Collaborative Research: Error Estimation, Data Assimilation and Uncertainty Quantification for Multiphysics and Multiscale Processes in Geological Media

(funded by NSF)

The application of high performance computing to model subsurface processes occurring over multiple spatial and temporal scales is a science grand challenge that has important implications to society at large. Research on this grand challenge is at the confluence of advanced mathematics, computer science, fluid and solid mechanics and applied probability and statistics. We are engaging in a fresh new perspective by investigating and formulating rigorous error estimators for the numerical schemes employed to model multiphysics, multiscale processes in subsurface media. These error estimators, when coupled with advanced computational methods, can significantly speed up the task of uncertainty assessment and feedback control of subsurface processes.

We are also developing a uncertainty quantification scheme that will utilize the error estimators and rigorous quantification of prior geologic uncertainty.

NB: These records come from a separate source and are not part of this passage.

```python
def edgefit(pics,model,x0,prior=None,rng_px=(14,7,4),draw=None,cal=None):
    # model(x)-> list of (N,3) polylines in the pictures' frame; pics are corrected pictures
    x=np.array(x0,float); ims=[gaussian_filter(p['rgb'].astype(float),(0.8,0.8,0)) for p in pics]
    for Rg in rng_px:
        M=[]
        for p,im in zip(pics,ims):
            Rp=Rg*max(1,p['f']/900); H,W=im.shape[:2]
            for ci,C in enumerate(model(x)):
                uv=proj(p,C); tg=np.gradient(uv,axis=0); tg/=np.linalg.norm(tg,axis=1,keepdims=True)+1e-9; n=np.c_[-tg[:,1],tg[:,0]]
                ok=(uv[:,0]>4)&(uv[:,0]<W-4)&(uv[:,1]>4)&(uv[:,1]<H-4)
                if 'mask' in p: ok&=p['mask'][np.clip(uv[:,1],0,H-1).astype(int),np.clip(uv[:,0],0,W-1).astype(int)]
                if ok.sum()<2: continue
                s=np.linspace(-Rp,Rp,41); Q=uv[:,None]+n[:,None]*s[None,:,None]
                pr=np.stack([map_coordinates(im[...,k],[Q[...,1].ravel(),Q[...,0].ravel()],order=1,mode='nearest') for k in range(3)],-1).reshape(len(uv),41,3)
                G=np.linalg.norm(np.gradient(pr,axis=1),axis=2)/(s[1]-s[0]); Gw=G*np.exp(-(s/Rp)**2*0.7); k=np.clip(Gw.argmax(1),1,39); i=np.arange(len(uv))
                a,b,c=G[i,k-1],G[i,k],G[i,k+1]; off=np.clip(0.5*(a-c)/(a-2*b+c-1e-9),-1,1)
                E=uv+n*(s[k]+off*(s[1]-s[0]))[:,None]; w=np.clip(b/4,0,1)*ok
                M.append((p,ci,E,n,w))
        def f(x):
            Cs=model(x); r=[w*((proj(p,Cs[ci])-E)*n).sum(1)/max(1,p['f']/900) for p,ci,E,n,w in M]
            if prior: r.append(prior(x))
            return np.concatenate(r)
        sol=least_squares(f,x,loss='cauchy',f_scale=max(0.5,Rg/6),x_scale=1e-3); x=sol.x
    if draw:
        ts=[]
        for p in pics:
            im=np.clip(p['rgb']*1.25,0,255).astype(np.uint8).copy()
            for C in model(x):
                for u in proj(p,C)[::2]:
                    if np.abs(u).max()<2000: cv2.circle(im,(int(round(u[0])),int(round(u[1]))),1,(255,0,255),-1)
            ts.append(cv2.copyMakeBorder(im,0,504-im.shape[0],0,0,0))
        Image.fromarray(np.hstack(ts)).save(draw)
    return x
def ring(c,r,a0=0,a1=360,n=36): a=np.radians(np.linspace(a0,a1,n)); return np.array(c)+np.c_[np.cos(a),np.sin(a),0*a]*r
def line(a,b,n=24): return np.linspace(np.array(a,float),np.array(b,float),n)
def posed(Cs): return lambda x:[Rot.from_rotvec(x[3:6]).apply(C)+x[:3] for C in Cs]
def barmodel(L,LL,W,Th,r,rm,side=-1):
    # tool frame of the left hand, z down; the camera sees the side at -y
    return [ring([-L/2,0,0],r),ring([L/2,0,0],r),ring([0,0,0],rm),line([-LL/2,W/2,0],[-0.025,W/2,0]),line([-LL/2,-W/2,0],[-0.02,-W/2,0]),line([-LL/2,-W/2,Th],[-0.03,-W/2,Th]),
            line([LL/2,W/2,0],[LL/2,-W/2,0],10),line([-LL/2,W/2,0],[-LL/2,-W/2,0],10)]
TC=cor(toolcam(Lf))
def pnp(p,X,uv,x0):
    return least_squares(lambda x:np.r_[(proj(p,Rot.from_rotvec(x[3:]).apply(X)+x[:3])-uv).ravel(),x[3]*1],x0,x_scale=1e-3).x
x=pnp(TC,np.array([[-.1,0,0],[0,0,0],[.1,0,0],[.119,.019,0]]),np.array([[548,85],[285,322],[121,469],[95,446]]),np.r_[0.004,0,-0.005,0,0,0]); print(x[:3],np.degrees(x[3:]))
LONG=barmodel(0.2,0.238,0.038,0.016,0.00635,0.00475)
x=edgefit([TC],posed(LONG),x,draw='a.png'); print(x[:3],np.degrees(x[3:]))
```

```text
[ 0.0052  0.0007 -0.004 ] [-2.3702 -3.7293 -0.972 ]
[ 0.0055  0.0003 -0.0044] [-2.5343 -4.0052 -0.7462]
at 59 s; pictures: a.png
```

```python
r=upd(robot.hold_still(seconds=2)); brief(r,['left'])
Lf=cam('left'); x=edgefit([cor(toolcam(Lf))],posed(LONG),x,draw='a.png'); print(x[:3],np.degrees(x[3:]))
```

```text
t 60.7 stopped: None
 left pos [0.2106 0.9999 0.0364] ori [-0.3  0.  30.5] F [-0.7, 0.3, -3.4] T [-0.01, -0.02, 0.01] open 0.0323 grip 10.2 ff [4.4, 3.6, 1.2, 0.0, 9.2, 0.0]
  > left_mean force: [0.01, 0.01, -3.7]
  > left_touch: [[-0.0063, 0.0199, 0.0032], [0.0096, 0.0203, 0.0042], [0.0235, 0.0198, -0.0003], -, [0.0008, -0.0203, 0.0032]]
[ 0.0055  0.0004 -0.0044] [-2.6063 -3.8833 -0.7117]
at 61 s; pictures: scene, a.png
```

Underlying the computational and uncertainty quantification schemes will be a computer framework that rigorously takes into account the dynamic and complex communication and coordination patterns resulting from multiphysics, multinumerics, multiscale and multidomain couplings. In addition, we will investigate realistic physical models such a carbon sequestration in saline aquifers with real field data from the Cranfield Mississippi demonstration site. The ultimate transformative goal is to achieve predictive and decisional simulations, in which engineers reliably predict, control, and manage human interaction with geosystems.

Center for Frontiers of Subsurface Energy Security

(funded by DOE)

Currently mankind extracts most of the fuel for the global economy from underground. The byproducts of consuming this fuel enter the atmosphere or remain on the surface. This situation is no longer tenable. A critical step toward future energy systems will be the ability to cycle fuel byproducts back to their original home: the Earth’s subsurface. Applications of this concept include storing CO2 in deep geologic formations and securing radioactive materials in appropriately engineered repositories. Our goal is to fill gaps in the knowledge base so that subsurface storage schemes are reliable from the moment they open. Two scientific Grand Challenges, which will be investigated in this project, contribute to the gap between forecast and outcome in geologic systems. First, byproduct storage schemes will operate in a far-from-equilibrium state. Second, it is difficult to explain the emergence of patterns and other manifestations of correlated phenomena across length and time scales.